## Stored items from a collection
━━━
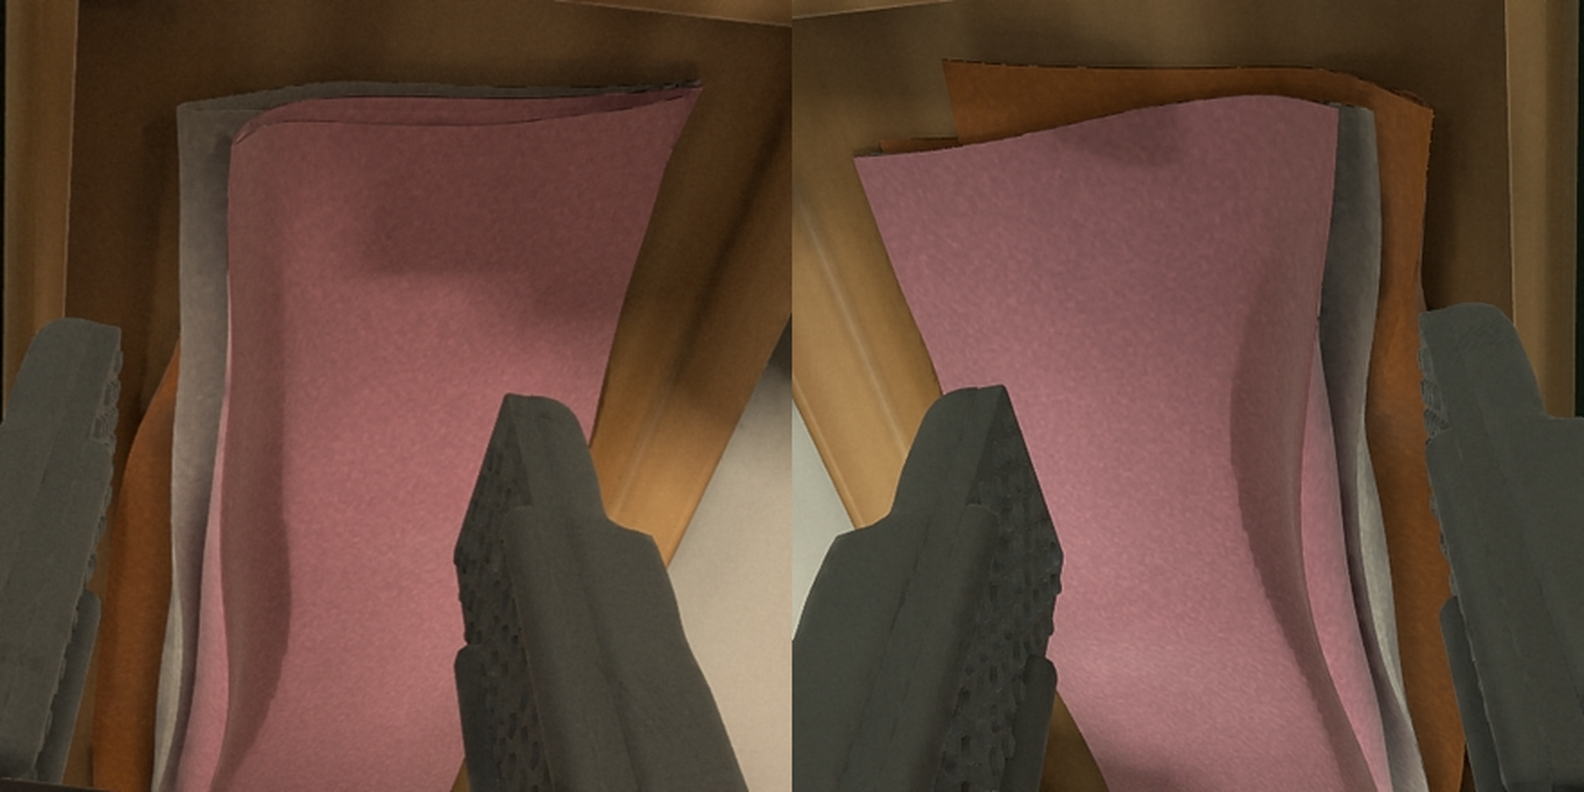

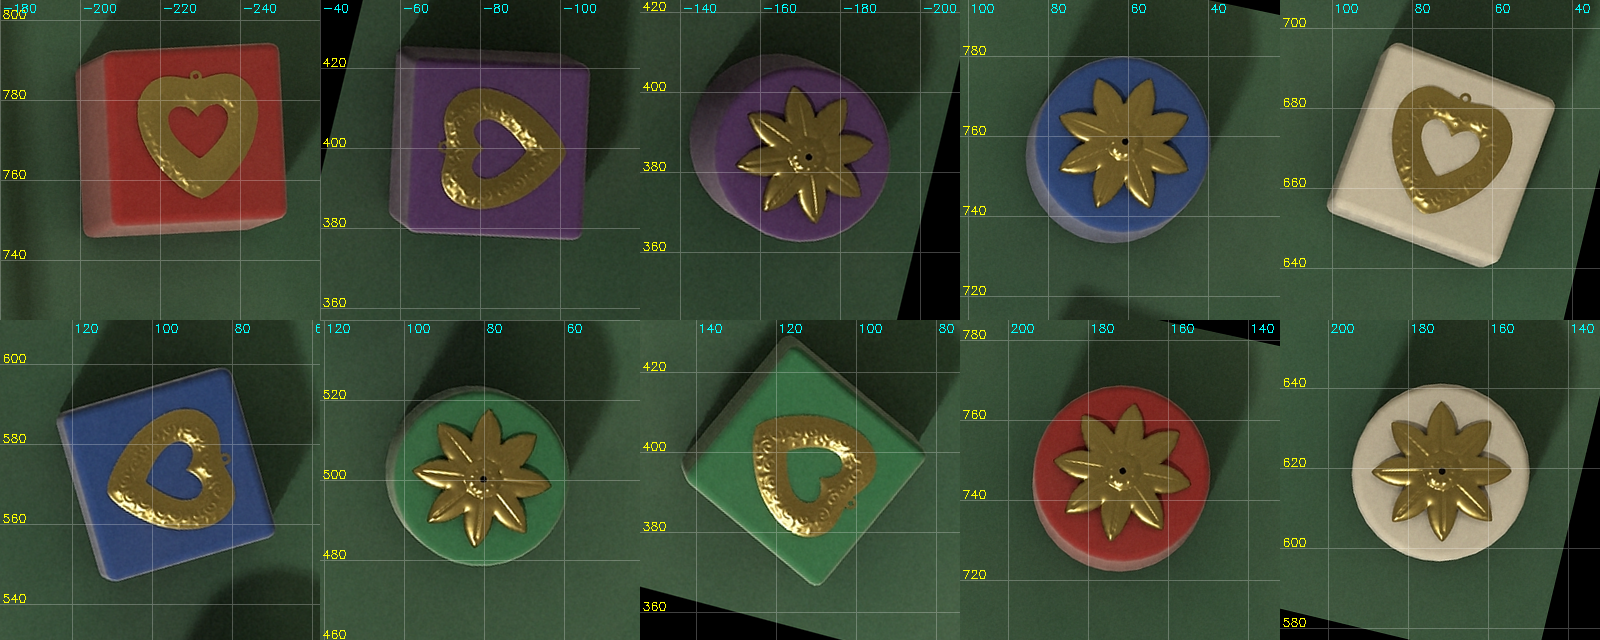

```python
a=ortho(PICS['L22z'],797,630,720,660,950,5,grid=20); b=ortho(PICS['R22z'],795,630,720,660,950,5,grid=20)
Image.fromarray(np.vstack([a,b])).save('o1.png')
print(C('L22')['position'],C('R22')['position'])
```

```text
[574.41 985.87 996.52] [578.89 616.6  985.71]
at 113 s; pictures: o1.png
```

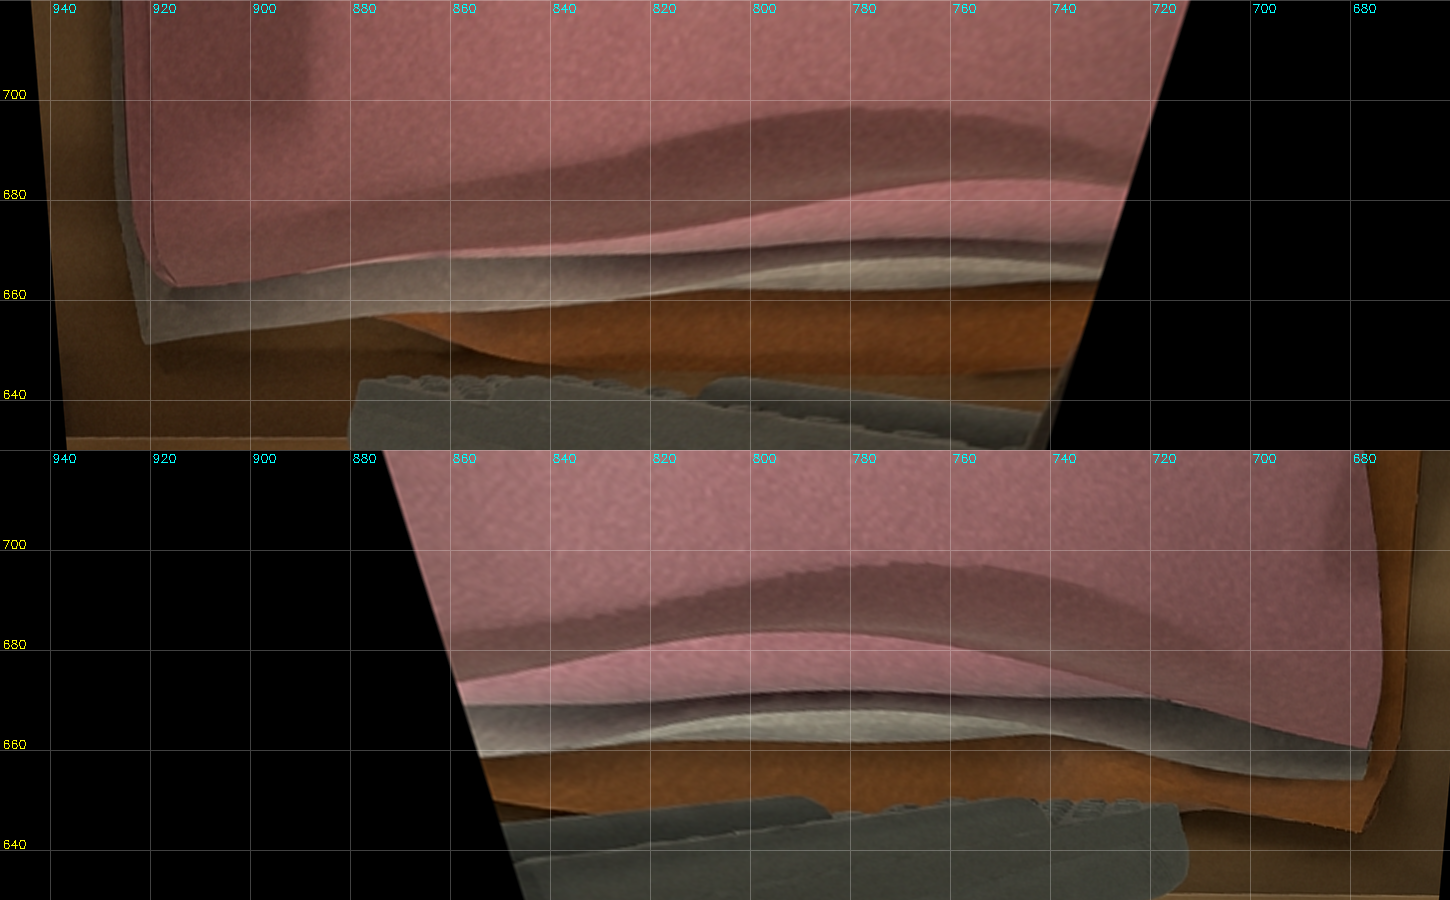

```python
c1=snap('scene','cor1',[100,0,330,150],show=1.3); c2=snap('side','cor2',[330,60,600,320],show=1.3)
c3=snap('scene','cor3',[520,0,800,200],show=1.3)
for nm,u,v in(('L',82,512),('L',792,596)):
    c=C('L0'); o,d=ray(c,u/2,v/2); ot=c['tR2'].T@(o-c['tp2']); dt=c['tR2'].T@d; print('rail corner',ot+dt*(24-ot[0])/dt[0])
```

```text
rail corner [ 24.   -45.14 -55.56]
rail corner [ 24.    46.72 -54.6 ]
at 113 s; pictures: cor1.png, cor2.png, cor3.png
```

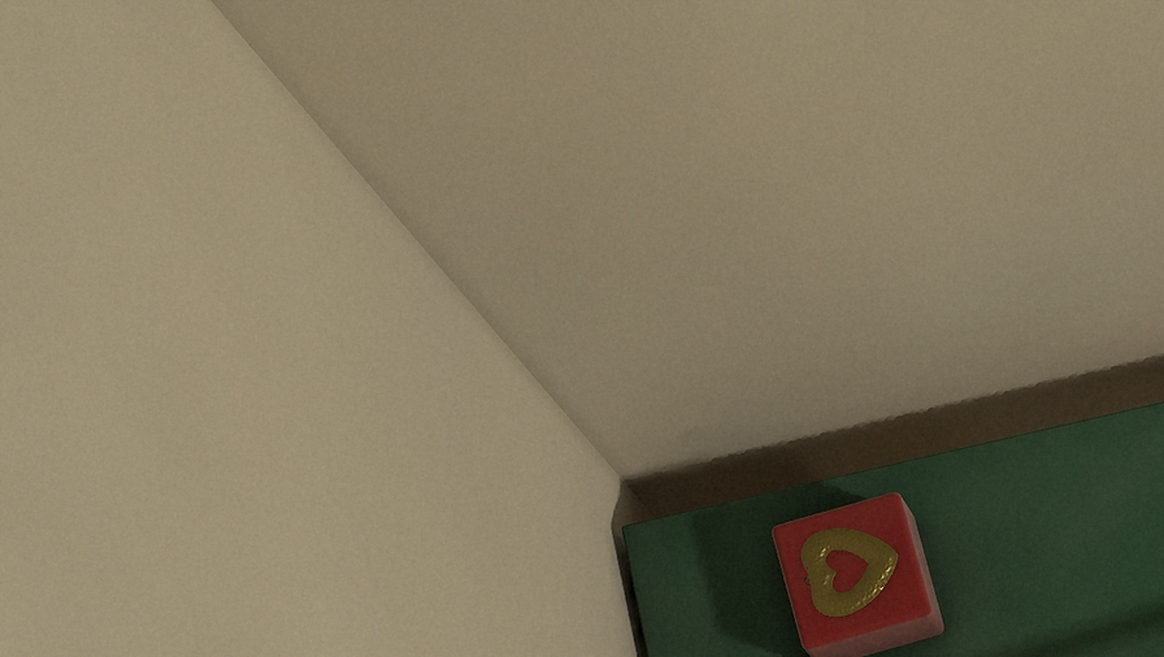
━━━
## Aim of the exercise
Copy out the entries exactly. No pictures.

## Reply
```python
a=ortho(PICS['L22z'],797,630,720,660,950,5,grid=20); b=ortho(PICS['R22z'],795,630,720,660,950,5,grid=20)
Image.fromarray(np.vstack([a,b])).save('o1.png')
print(C('L22')['position'],C('R22')['position'])
```

```text
[574.41 985.87 996.52] [578.89 616.6  985.71]
at 113 s; pictures: o1.png
```


```python
c1=snap('scene','cor1',[100,0,330,150],show=1.3); c2=snap('side','cor2',[330,60,600,320],show=1.3)
c3=snap('scene','cor3',[520,0,800,200],show=1.3)
for nm,u,v in(('L',82,512),('L',792,596)):
    c=C('L0'); o,d=ray(c,u/2,v/2); ot=c['tR2'].T@(o-c['tp2']); dt=c['tR2'].T@d; print('rail corner',ot+dt*(24-ot[0])/dt[0])
```

```text
rail corner [ 24.   -45.14 -55.56]
rail corner [ 24.    46.72 -54.6 ]
at 113 s; pictures: cor1.png, cor2.png, cor3.png
```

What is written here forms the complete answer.